Mary Lucier with Phong Bui

Photo by Cecelia Condit
Photo by Cecelia Condit

In the midst of preparing for her new video installation The Plains of Sweet Regret, which will be on view at Lennon, Weinberg, Inc. from March 10 through April 28, 2007. The artist Mary Lucier took time from her busy schedule to talk with Rail Publisher about her life and work.

Phong Bui (Rail): Let’s start with your upbringing: When did you know that you were going to be an artist?

Mary Lucier: I grew up in a small Ohio town, in the northern part of the state, a very small place called Bucyrus. Both of my parents were artists of sorts. They were amateurs, and they taught all of us how to draw, and there were always paints and books and music around. There was a really favorable atmosphere in our home towards the arts. I think I actually made my first installation piece at about age five. I remember building thes¬¬¬e structures, piling up objects and balancing them against the wall, the railing posts, the banisters that led upstairs. I even gave them names. I would show them to my mother, feeling that this was really something.

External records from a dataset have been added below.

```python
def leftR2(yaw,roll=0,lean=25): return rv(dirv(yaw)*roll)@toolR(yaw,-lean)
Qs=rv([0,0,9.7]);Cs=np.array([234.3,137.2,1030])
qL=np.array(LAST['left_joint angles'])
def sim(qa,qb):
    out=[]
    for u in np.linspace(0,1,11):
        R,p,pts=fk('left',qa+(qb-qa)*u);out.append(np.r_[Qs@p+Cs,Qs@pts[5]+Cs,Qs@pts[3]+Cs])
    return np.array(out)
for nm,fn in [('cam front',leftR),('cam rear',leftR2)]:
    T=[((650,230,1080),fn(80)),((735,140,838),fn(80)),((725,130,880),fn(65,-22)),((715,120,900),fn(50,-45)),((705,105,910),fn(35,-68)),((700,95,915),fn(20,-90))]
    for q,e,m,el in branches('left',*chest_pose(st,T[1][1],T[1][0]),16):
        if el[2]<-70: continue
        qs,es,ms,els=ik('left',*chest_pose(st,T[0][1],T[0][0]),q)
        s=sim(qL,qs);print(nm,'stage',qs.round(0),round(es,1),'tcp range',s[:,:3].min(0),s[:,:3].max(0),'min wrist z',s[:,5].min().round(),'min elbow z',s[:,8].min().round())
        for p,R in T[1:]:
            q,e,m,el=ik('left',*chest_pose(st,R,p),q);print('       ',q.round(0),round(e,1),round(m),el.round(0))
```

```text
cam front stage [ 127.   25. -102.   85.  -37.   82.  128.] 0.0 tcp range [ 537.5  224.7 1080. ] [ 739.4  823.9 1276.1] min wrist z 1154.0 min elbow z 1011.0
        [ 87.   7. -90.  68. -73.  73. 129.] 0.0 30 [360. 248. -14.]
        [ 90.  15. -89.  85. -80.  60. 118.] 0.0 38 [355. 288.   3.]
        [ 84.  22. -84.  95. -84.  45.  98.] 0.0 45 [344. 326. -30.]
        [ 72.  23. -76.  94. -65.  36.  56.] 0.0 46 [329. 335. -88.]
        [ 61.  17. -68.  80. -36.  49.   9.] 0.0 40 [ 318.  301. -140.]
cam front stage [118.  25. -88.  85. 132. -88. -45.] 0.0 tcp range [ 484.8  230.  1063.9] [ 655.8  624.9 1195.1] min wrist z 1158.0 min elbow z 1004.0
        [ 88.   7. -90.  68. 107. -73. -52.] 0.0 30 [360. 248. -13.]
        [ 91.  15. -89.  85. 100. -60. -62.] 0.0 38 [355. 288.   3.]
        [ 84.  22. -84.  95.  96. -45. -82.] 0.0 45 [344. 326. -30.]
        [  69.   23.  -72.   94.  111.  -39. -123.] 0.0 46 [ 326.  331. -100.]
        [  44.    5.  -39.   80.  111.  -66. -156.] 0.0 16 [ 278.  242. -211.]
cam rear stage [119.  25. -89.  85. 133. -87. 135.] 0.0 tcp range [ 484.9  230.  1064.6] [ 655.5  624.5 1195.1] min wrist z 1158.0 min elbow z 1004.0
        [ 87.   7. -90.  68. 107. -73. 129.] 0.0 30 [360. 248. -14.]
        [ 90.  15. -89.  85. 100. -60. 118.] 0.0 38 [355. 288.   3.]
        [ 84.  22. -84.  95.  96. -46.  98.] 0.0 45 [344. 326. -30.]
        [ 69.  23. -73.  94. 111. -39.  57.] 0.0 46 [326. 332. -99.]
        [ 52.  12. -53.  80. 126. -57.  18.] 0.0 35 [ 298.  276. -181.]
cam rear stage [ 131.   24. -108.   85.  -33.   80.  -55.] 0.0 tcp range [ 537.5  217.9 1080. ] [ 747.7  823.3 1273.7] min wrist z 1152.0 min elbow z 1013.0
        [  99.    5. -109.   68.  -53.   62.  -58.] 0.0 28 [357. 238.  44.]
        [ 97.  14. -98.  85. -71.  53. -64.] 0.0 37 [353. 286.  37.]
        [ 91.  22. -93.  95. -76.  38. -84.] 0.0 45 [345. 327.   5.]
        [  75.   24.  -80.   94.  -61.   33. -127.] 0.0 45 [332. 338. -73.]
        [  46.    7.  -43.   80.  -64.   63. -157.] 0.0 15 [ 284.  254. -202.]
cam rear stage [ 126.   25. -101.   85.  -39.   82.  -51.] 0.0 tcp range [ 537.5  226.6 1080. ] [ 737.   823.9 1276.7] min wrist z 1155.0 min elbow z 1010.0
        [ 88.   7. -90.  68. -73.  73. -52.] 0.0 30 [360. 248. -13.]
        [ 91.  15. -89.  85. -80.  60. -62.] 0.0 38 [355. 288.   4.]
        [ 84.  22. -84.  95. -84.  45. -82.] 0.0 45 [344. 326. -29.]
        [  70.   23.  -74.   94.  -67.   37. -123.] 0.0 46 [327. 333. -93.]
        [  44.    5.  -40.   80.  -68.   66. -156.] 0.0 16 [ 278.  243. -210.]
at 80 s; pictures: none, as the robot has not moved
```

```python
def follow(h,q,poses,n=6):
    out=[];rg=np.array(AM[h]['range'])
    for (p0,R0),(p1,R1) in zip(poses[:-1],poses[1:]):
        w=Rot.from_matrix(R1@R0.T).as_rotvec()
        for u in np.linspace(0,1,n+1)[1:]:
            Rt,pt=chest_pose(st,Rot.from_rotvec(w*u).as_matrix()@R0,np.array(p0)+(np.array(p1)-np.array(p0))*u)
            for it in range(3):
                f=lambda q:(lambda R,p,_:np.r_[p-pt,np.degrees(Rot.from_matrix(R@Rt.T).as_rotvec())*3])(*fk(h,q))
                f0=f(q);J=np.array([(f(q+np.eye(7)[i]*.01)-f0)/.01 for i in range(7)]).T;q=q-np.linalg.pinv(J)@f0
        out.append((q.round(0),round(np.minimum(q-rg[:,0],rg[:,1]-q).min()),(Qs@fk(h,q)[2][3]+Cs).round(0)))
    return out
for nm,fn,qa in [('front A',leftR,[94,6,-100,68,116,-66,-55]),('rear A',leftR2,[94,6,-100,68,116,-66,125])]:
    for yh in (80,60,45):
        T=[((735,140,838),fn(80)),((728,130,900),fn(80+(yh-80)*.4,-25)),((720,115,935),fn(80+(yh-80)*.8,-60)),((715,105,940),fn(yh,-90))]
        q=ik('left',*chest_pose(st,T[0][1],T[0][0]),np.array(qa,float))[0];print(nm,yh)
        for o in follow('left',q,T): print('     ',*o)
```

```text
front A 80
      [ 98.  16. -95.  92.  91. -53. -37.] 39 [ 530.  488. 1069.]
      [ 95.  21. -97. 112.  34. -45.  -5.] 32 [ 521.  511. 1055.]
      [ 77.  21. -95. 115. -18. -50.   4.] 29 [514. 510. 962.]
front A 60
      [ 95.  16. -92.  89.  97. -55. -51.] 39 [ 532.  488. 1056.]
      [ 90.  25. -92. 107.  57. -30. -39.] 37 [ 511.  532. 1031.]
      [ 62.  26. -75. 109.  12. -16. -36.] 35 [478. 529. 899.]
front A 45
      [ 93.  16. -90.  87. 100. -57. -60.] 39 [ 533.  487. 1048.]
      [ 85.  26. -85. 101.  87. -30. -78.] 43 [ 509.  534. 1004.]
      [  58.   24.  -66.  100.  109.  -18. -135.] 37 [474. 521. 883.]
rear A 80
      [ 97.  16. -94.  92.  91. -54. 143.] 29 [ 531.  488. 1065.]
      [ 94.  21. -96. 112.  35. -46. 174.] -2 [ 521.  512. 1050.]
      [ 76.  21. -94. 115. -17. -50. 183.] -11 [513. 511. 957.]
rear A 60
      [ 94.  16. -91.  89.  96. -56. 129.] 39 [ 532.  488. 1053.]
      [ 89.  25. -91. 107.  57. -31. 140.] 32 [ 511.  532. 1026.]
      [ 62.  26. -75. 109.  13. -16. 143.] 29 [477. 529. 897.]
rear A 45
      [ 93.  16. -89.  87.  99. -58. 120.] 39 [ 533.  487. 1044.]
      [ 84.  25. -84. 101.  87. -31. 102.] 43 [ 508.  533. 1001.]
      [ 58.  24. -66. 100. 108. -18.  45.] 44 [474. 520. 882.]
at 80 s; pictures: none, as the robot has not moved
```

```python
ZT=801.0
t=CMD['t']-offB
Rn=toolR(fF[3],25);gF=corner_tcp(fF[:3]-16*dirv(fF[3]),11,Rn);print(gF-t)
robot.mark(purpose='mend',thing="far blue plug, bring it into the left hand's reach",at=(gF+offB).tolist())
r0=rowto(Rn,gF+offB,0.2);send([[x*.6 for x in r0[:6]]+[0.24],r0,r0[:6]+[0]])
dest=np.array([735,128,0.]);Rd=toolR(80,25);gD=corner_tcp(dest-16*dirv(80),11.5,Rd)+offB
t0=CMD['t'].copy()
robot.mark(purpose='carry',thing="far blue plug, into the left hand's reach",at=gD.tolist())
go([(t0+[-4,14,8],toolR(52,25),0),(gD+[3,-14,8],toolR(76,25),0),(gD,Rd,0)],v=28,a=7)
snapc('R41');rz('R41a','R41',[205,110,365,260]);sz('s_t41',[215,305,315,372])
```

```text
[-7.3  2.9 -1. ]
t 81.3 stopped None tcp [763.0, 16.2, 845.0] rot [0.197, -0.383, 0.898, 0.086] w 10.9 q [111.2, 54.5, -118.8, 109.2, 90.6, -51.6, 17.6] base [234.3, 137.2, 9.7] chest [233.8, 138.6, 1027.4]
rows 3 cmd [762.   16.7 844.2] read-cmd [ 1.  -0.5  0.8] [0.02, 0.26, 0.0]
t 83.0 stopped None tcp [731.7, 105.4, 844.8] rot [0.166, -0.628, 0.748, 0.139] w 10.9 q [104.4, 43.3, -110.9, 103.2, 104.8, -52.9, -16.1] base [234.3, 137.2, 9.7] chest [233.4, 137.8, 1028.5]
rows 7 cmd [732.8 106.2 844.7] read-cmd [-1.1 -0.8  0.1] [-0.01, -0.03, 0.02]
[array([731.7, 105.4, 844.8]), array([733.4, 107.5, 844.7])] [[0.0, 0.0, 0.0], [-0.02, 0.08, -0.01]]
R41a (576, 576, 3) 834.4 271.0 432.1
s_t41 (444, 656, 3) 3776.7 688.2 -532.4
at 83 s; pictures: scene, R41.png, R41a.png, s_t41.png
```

Rail So you didn’t play with dollhouses like most girls of that age?

Lucier: Not at all. I just naturally loved building things, I went on to college at Brandeis University where I earned a degree in English and American Literature because, in those days, everybody was an English Major, and I came from a somewhat literary background, so it seemed like a natural inclination, but I was studying sculpture at the same time.

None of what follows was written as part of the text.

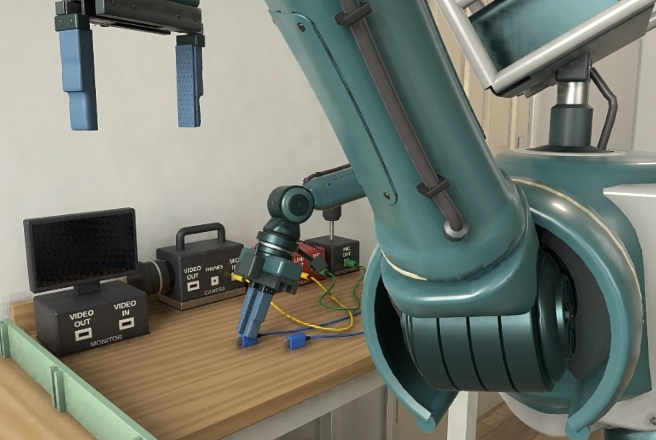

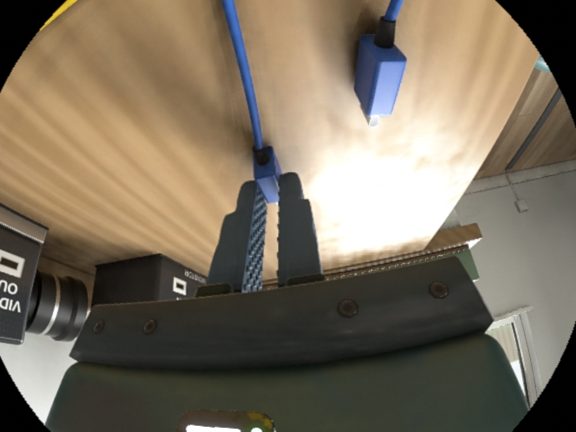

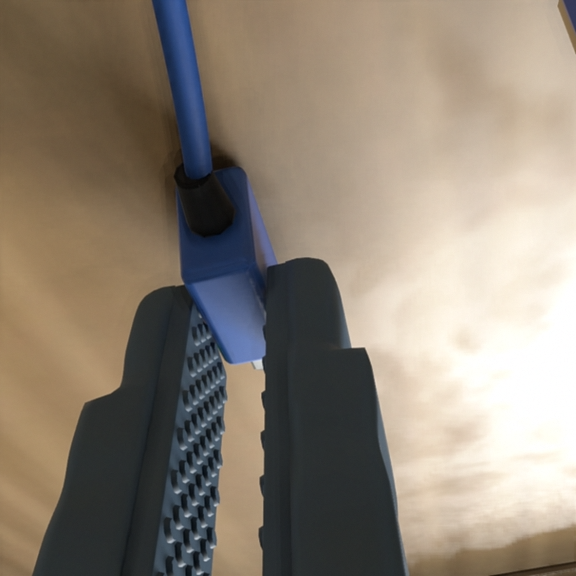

Rail And what sorts of sculpture were you making then?

Lucier: Well I started working in clay from the figure, but then moved rather quickly to welding and abstraction. Early influences ranged from Ibram Lassaw to Anthony Caro.

Rail So, as you were making sculpture, you met Alvin Lucier, the Avant Garde composer, who was teaching music at your school and had an impact on you as a young artist.

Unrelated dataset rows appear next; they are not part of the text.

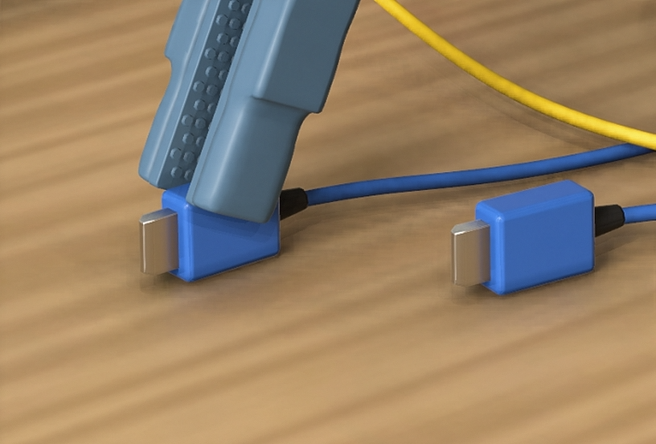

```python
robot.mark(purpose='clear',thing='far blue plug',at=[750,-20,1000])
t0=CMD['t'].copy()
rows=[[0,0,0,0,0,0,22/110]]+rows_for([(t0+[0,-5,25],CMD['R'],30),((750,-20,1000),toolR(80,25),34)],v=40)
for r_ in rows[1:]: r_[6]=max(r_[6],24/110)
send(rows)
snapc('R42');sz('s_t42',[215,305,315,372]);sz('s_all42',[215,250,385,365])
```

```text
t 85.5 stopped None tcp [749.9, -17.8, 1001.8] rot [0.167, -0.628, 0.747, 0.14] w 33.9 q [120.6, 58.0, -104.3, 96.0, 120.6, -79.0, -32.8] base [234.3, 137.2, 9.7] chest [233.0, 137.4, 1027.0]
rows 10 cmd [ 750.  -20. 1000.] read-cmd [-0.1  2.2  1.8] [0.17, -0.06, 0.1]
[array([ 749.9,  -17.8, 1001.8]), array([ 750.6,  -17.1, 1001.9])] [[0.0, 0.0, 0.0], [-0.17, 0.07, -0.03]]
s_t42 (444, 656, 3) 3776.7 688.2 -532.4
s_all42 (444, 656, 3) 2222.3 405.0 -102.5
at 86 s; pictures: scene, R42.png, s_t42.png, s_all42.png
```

Lucier: Alvin’s whole circle of acquaintances and colleagues was very important to me. It’s hard for me to believe, but I was only 19–20 years old. Through Alvin, I met John Cage, Merce Cunningham, Christian Wolf, Robert Ashley, and many others on our occasional trips to New York. And David Behrman, Pauline Oliveros and that whole generation of Avant Garde composers, plus the audio installation artist Liz Phillips who is younger. I met artists like Rauschenberg, Allan Kaprow, Carolee Schneeman. The whole ‘Happenings’ movement as well as the Judson Dance Group and other experimental and intermedia art forms were just getting going.

Rail So all of those experiences compelled you to give up sculpture and begin to make video and create performances. Was the transition a natural one, or was it difficult?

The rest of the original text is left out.